Source Herb’ Hebdo N°25

 

Un printemps propice à l’engraissement à l’herbe

Au printemps, la CA71 et Alsoni ont attaqué leur quatrième année de suivi d’engraissement des femelles à l’herbe. En 2021, six élevages charolais se sont portés volontaires avec au total 74 femelles (42 génisses d’un an et deux ans et 32 vaches). La réalisation de ce suivi nécessite la mise en place d’un pâturage tournant (minimum cinq paddocks) afin de valoriser au maximum l’herbe mise à disposition des animaux, de bénéficier d’une flore variée, d’une herbe jeune et riche et donc de limiter la complémentation voire, de s’en affranchir totalement quand le terrain et le climat le permettent. Les animaux ont été pesés une fois par mois au printemps. À chaque pesée, des prélèvements d’herbe ont été réalisés afin de mettre en lien l’évolution des valeurs de l’herbe et la croissance des femelles. Sur les six exploitations en suivi, les chargements oscillent entre 45 à 70 ares/UGB à la mise à l’herbe en mars. Les exploitations suivies ont connu des résultats variables ce printemps où la pousse d’herbe a été lente mais régulière dû aux conditions météo. L’épiaison plus tardive a permis de retarder l’apport de concentrés pour ceux qui complémentent. Une porte ouverte de présentation des résultats est prévue pour l’automne 2021. La date et le lieu seront communiqués prochainement. 

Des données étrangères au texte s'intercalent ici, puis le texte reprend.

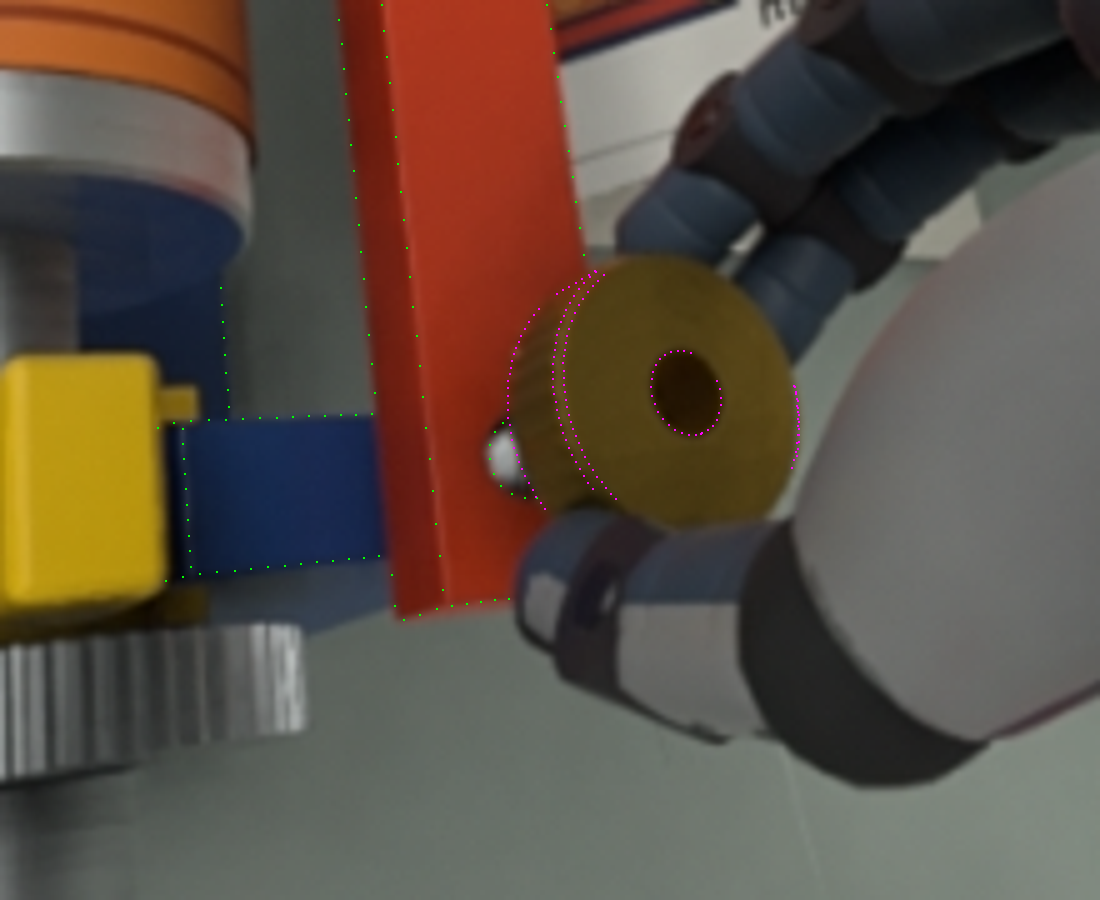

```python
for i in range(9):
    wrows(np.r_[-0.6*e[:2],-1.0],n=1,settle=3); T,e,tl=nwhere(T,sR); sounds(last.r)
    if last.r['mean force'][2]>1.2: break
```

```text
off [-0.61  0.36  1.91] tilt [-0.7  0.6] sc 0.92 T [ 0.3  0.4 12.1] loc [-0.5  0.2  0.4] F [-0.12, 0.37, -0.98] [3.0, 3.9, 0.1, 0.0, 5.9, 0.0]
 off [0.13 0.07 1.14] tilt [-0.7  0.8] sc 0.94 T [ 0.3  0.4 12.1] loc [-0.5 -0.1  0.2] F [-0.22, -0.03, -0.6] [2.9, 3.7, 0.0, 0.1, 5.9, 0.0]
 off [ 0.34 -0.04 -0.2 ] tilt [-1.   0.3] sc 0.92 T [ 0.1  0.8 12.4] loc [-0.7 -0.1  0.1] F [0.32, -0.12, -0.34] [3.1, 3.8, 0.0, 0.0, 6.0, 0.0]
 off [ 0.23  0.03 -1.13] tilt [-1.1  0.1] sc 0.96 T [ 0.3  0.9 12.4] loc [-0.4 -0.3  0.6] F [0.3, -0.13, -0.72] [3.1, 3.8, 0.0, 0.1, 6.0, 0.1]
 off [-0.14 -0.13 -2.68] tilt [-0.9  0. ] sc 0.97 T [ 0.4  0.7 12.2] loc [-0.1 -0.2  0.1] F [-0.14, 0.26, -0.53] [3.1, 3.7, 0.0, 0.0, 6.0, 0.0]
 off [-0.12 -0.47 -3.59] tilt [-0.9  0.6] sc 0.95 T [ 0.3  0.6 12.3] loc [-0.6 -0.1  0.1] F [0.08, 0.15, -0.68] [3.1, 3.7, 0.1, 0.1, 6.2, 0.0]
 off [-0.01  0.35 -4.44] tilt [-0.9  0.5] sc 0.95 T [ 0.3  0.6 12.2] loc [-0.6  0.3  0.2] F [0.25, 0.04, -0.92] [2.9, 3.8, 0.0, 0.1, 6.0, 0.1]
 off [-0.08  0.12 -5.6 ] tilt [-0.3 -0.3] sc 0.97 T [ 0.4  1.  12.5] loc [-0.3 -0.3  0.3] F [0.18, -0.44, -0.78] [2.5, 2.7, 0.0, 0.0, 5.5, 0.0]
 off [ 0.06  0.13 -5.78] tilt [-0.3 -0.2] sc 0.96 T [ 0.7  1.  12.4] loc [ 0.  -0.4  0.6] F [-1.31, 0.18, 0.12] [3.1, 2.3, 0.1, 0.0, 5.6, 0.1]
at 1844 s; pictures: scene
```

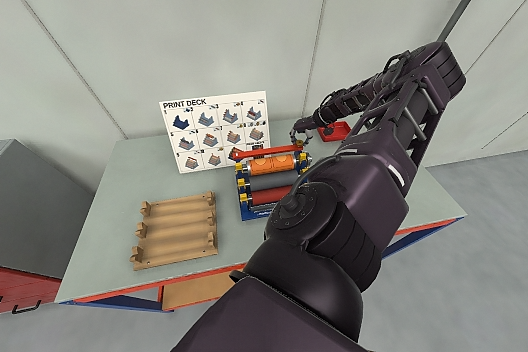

Analyse de fourrages indispensables

« La qualité des fourrages pour l’hiver va être très hétérogène », mettent en garde les techniciens de la Chambre d’agriculture. « Il est donc très important de faire des analyses afin de gérer ces stocks en fonction des besoins des animaux ; ceci afin de ne pas reproduire les problèmes sanitaires de l’hiver 2016-2017 ». Les conseillers rappellent en effet l’importance de bien connaître la valeur des produits en stocks afin de bien équilibrer les rations. La mauvaise qualité des foins de 2016 avait généré beaucoup de problèmes de mortalité à la naissance et de reproductions durant l’hiver 2016-2017. Des conséquences qui se sont ressenties jusqu’à aujourd’hui avec des IVV qui se sont rallongés, rapportent les conseillers. 

Dans certaines exploitations, la partie des récoltes qui se sont faites autour du 1er juin peut permettre de tamponner les écarts de valeurs des fourrages. Les conseillers mettent en garde contre les problèmes de moisissures sur la santé des animaux et même celle des éleveurs. Certains foins très mauvais peuvent servir au paillage, informent-ils.